Opinião
O martírio de Joana
Vivemos num tempo em que são fáceis os equívocos. Se os governos e os partidos intrigam e manobram o poder judicial e se as leis não são aplicadas a todos, não há divisão de poderes.
Se as deusas de mármore tiram a venda dos olhos e a justiça se converte numa tirania de juízes arbitrários, não estamos num Estado de direito. E também não se pode falar de justiça quando as ruas se transformaram em palcos com guilhotinas mediáticas em que se corta a cabeça aos inimigos do povo. Estamos num novo mundo. Onde a actividade judicial e a justiça são gelatina pura: toca-se e fica tudo a tremer. E é nesse território minado que Francisca van Dunem veio insinuar que Joana Marques Vidal, depois de terminar o seu mandato de seis anos como PGR, poderá ser removida. Escuda-se em lógicas legais (que não surgem na Constituição), para driblar a decisão política: o Governo (e o PS) acha que a procuradora Joana é um iogurte fora de prazo. É um pensamento conhecido e por isso causa estranheza que Francisca van Dunen venha abrir agora uma frente de batalha dispensável para o Governo. Foi um deslize ou um gambito num jogo de xadrez que desconhecemos? Como seria óbvio, a oposição empolgou-se.
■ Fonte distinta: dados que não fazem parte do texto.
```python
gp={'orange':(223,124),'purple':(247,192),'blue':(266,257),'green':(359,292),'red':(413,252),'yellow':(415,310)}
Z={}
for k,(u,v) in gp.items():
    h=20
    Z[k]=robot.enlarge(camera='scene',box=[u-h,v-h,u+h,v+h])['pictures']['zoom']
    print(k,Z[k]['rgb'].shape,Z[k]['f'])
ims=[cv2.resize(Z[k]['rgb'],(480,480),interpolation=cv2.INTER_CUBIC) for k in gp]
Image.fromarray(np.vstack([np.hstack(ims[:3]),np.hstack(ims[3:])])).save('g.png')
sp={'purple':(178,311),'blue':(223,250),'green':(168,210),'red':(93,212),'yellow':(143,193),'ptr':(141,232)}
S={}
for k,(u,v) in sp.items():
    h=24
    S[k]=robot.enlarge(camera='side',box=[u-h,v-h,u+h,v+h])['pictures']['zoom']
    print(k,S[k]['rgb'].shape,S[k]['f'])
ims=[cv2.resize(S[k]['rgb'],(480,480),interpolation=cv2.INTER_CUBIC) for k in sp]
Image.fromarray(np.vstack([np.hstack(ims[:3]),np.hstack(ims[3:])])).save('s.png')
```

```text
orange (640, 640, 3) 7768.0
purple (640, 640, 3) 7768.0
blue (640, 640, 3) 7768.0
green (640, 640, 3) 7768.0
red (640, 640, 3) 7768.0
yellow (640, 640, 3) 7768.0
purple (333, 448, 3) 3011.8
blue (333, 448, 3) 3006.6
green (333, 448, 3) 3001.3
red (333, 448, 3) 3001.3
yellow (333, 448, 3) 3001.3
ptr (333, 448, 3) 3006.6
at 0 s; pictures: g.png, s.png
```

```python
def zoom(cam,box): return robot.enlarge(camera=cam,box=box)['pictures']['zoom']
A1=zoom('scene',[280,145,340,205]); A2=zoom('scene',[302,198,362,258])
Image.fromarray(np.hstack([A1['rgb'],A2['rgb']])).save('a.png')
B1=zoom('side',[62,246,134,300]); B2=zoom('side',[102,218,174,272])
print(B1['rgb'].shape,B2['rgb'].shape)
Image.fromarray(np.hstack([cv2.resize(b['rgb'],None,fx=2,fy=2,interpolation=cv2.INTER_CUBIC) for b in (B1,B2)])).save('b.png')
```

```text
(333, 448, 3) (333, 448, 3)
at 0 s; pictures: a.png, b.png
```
Mas, convenhamos, querer transformar Joana Marques Vidal na La Pasionaria da justiça é um manifesto exagero. A "guerra aos poderosos" é um manto diáfano que esconde o descalabro de um segredo de justiça que parece queijo suíço e de investigações que ultrapassam todos os prazos sensatos. Na História, costumam encontrar-se ensinamentos inteligentes sobre o presente. Cesare Beccaria, no delicioso e fundamental "Dos Delitos e das Penas", escrito no século XVIII, deixou-nos muitas reflexões úteis sobre a justiça. Uma delas é particularmente interessante: "Quanto mais pronta e mais perto do delito cometido esteja a pena, tanto mais justa e útil ela será." Custa a crer que Franscisca van Dunem quisesse transformar Joana Marques Vidal numa mártir. Assim sendo, porque é que abriu uma caixa de Pandora?